Cet acte s’inscrit dans un climat délétère qui a vu depuis plusieurs mois les actes anti-islam se multiplier, la parole raciste se banaliser et les pressions s'accentuer à l’encontre de nos concitoyens de confession musulmane.

Le Parti socialiste réaffirme son attachement au vivre-ensemble et au principe de laïcité qui doit permettre à chacun, sur tout le territoire, d’exercer paisiblement sa liberté de culte dans le respect des institutions de la République.

 

David Assouline, secrétaire national à la Culture et à l'Audiovisuel 

Un nouvel élan pour la création artistique 

Le Parti socialiste salue l’adoption, ce mardi 6 octobre, en première lecture, par 297 voix pour et 195 voix contre, du projet de loi porté relatif à la liberté de création, de l’architecture et du patrimoine, qui pourra encore être enrichi à l'occasion de la navette parlementaire. 

Ce texte porté par la Ministre Fleur Pellerin, affirme la place de l'art et de la culture dans la République, relance l'éducation artistique, renforce la protection du patrimoine et apporte enfin une première réponse à la révolution numérique qui a bouleversé les pratiques artistiques et culturelles. 

Avec ce texte, les artistes sont mieux protégés et surtout mieux rémunérés par des règles précises et transparentes dans les secteurs musical et cinématographique. La diversité culturelle et la reconnaissance des pratiques amateurs sont désormais inscrites dans la loi.

Au-delà, ce projet marque notre volonté de défendre l’art et la culture, attaqués par tous les obscurantismes et extrémismes, remis en cause par ceux qui en France et dans le monde saccagent ou détruisent les œuvres, pourchassent ou tuent les créateurs. Le Gouvernement, en intégrant un amendement «Palmyre» pour l’accueil des œuvres en danger de vol ou de destruction, rappelle la valeur universelle et inaliénable de l’art.

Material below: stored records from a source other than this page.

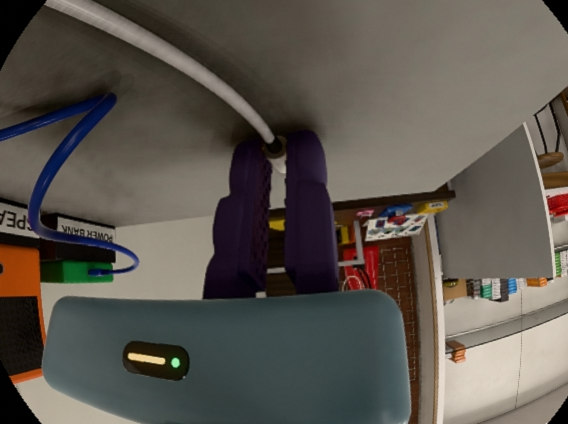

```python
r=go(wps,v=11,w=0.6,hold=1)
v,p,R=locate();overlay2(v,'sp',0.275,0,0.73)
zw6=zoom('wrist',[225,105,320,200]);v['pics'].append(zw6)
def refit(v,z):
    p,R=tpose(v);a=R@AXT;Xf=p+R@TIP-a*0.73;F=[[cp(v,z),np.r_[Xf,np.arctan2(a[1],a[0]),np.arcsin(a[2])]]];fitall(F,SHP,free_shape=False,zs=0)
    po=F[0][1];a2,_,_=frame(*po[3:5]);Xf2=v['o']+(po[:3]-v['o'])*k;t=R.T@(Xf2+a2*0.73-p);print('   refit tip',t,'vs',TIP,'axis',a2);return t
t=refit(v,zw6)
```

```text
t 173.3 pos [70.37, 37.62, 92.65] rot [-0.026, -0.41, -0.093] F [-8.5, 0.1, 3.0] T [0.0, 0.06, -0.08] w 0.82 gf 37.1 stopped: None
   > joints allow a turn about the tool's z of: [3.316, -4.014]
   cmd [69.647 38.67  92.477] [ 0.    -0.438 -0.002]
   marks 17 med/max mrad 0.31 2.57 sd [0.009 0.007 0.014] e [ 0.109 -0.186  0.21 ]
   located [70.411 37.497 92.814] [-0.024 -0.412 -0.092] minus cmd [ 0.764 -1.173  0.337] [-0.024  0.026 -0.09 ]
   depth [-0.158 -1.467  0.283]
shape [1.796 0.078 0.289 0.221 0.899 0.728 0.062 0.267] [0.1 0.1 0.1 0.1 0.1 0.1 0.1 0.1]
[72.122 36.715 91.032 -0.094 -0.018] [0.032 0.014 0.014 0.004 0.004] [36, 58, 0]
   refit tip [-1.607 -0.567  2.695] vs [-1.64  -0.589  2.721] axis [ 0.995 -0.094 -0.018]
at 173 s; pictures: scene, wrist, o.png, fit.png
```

La libre création des œuvres et la libre programmation des spectacles sont à présent des biens communs garantis par la loi. Ce projet de loi inscrit ainsi la liberté de création parmi les libertés fondamentales, au même titre que la liberté d'expression ou la liberté de la presse. 

Après l’inscription du régime spécifique des intermittents dans la loi, des arbitrages budgétaires enfin favorables et l’engagement de l’Etat à travers les pactes culturels avec les collectivités territoriales, ce texte concrétise un engagement du Gouvernement et de la gauche en faveur des artistes et de la création artistique.

 

Maurice Braud, secrétaire national à l'international et Philip Cordery, secrétaire national à l'Europe

Europe: Plus d’unité et de solidarité sont nécessaires

Invité, tout comme la chancelière allemande, à s’exprimer devant le Parlement européen, le président François Hollande a appelé l’Europe à ne pas oublier l’histoire, son histoire. 26 ans auparavant et pour la première fois depuis la chute du Mur, François Mitterrand et son homologue allemand se tenaient dans cette même enceinte, dans un moment où les réfugiés venaient de l'Est de l'Europe.

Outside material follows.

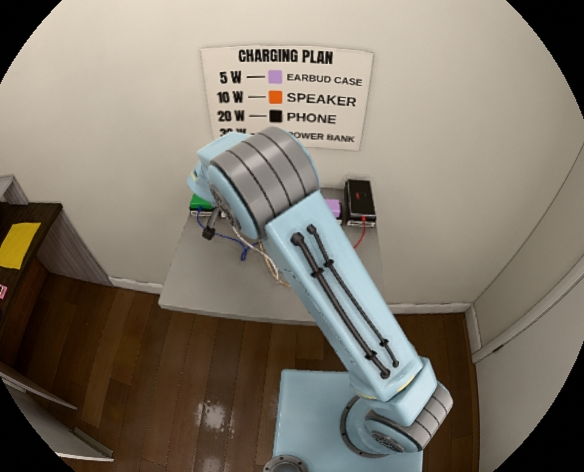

Aujourd'hui, l’Union européenne est à un moment clef. Les crises, économique et budgétaire pour la Grèce, des demandeurs d'asile et des réfugiés pour l'ensemble de l'UE, sont l'expression de lacunes et de carences de l'Union. Dans ce contexte, le Président Hollande a su développer une vision pour l'avenir, prévenant contre la peur et les replis identitaires. 

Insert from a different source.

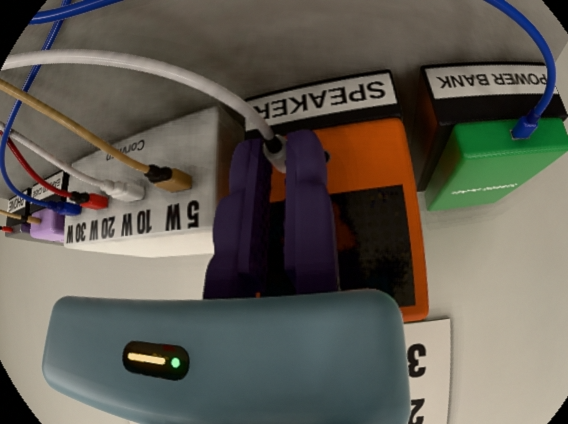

Ce discours de Strasbourg est un point d'appui pour ceux qui veulent une Europe forte, lucide sur ses erreurs, désireuse de progrès et de responsabilité. L’Europe doit mener le combat des valeurs qui sont à l'origine des Communautés puis de l'Union européennes, des valeurs d’humanité, de liberté et de solidarité. Elle doit aussi dresser le bilan de son fonctionnement et travailler à son redressement, à Athènes comme à Madrid ou dans les pays d'Europe centrale.

Il ne s’agit pas de remettre en cause les acquis ou d’ériger de nouveaux murs, mais de faire face aux différents défis. Les Européens doivent renforcer leurs coopérations, être unis et agir ensemble pour défendre leur modèle et leurs intérêts. Sur les accords transatlantiques comme sur d'autres sujets.

Voilà pourquoi l’avènement d’une politique d’asile commune et d’un gouvernement économique européen doivent être les premiers signes d’une unité et d’une solidarité retrouvées.